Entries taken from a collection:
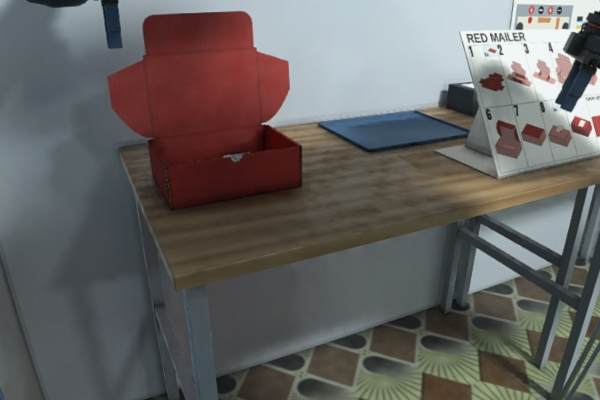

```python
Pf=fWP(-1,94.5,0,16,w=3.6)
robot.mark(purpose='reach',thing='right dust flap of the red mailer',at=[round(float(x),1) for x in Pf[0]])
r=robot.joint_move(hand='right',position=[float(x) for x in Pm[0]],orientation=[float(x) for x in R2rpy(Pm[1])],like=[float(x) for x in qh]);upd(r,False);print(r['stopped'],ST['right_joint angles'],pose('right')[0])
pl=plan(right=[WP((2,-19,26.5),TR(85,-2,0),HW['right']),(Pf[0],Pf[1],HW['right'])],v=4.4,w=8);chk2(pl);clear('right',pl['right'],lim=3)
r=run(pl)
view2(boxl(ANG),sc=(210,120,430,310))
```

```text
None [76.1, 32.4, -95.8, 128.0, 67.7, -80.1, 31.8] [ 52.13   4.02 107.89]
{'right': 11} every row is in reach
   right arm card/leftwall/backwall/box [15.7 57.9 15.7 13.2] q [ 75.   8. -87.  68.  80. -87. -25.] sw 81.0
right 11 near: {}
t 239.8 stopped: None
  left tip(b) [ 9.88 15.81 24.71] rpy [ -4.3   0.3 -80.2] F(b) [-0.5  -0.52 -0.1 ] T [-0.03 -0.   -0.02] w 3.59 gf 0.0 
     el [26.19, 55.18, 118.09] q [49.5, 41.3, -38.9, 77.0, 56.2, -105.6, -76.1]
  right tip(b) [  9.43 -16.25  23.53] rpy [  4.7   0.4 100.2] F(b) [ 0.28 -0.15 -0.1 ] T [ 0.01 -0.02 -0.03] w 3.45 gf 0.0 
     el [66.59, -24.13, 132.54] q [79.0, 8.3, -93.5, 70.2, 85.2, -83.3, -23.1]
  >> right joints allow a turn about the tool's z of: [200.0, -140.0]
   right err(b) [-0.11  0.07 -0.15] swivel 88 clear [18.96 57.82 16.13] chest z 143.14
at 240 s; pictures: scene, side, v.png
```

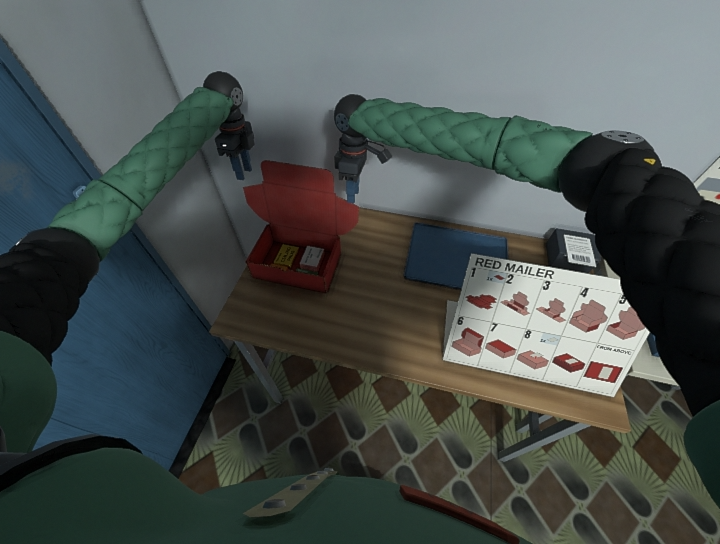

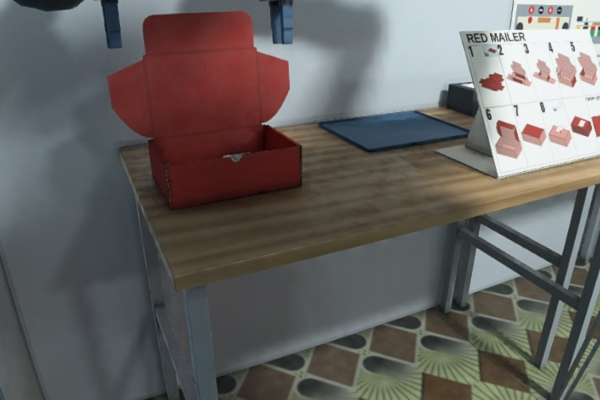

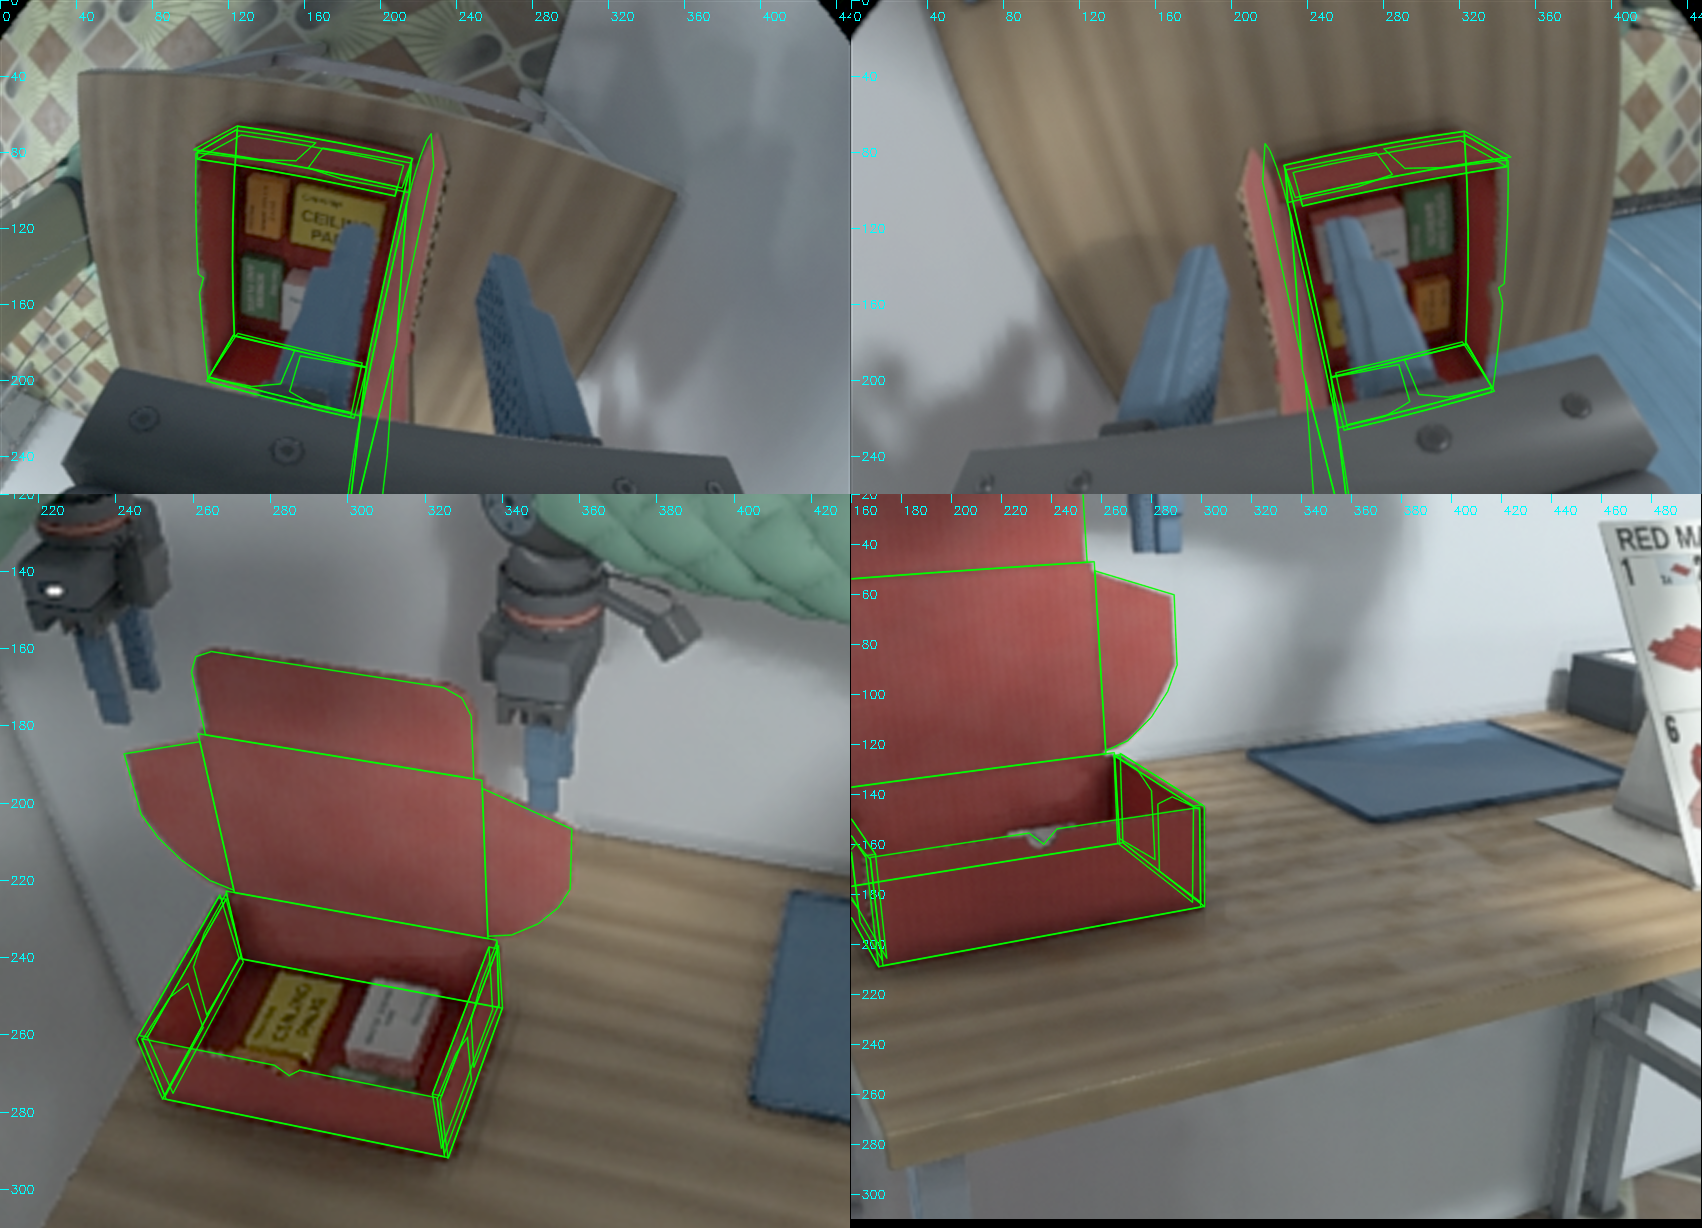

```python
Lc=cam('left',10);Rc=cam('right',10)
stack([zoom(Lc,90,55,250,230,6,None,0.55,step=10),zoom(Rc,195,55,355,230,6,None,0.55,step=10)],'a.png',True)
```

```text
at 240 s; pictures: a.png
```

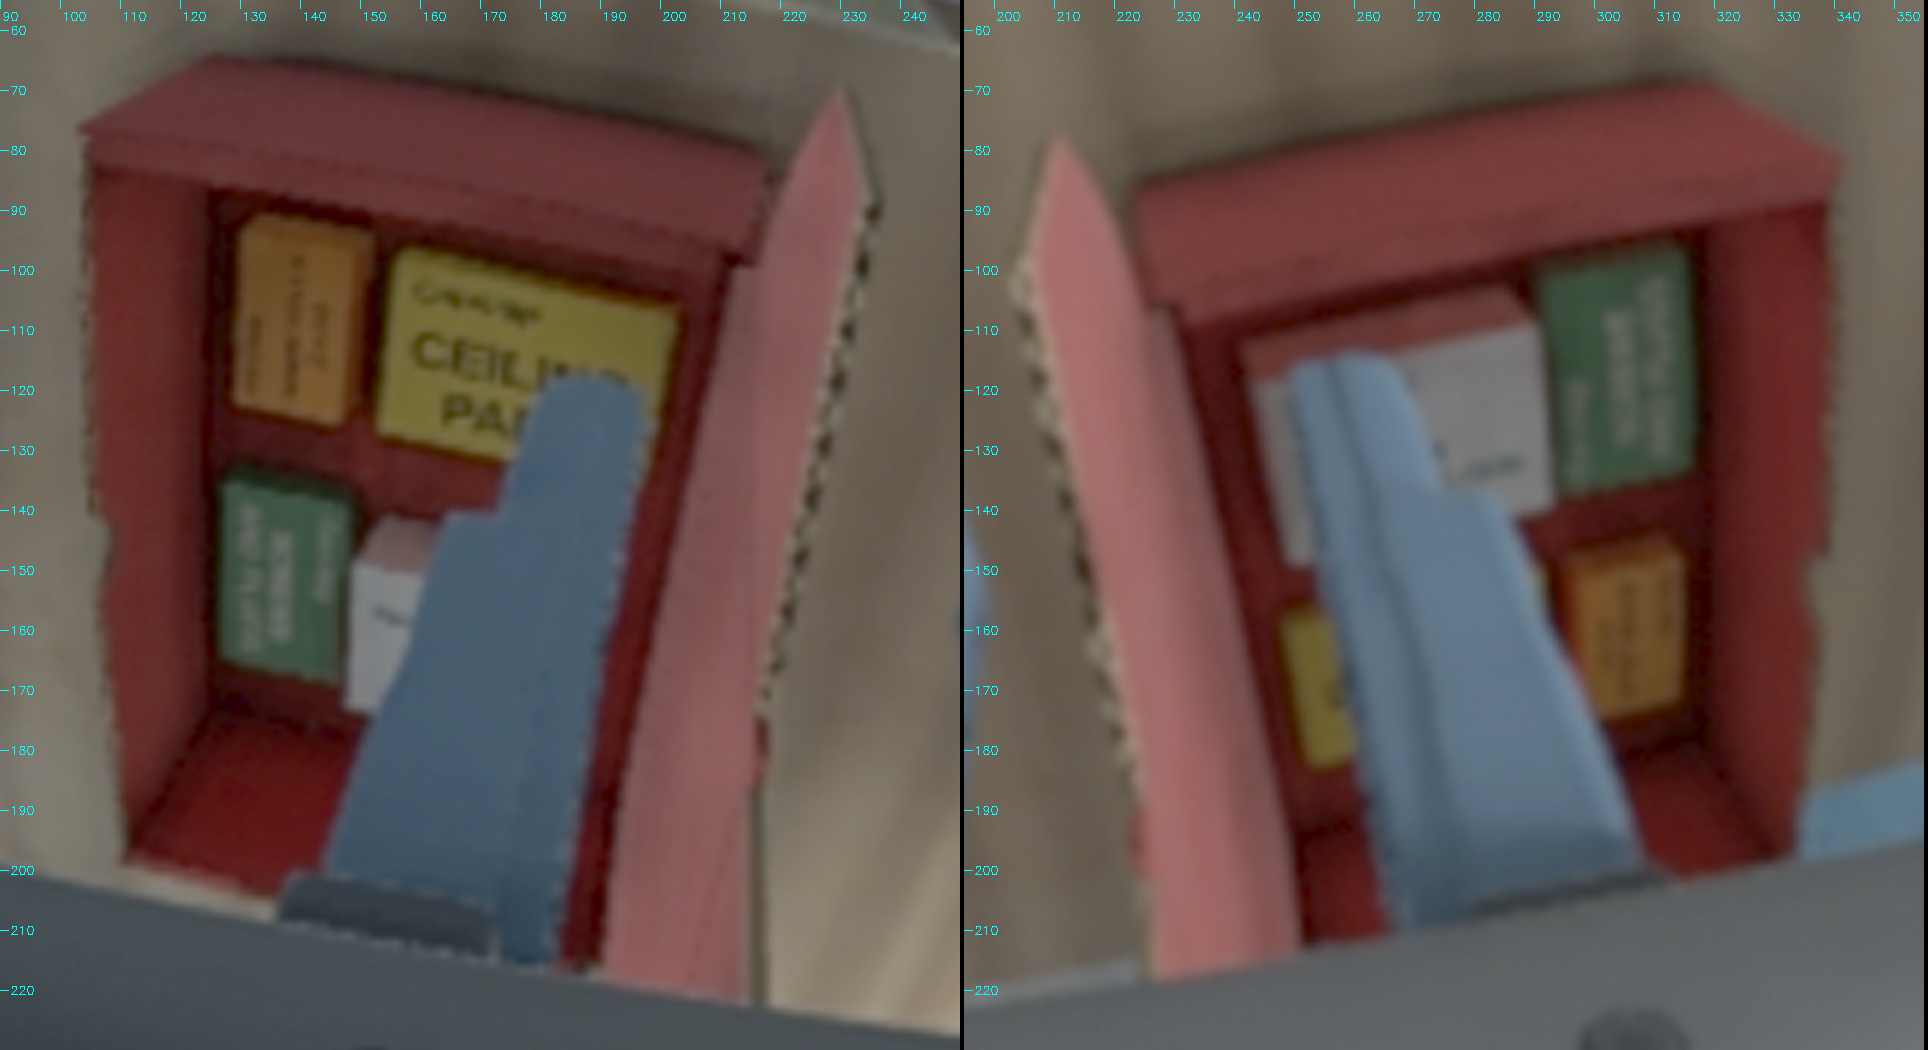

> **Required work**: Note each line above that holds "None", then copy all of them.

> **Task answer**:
None [76.1, 32.4, -95.8, 128.0, 67.7, -80.1, 31.8] [ 52.13   4.02 107.89]
t 239.8 stopped: None
stack([zoom(Lc,90,55,250,230,6,None,0.55,step=10),zoom(Rc,195,55,355,230,6,None,0.55,step=10)],'a.png',True)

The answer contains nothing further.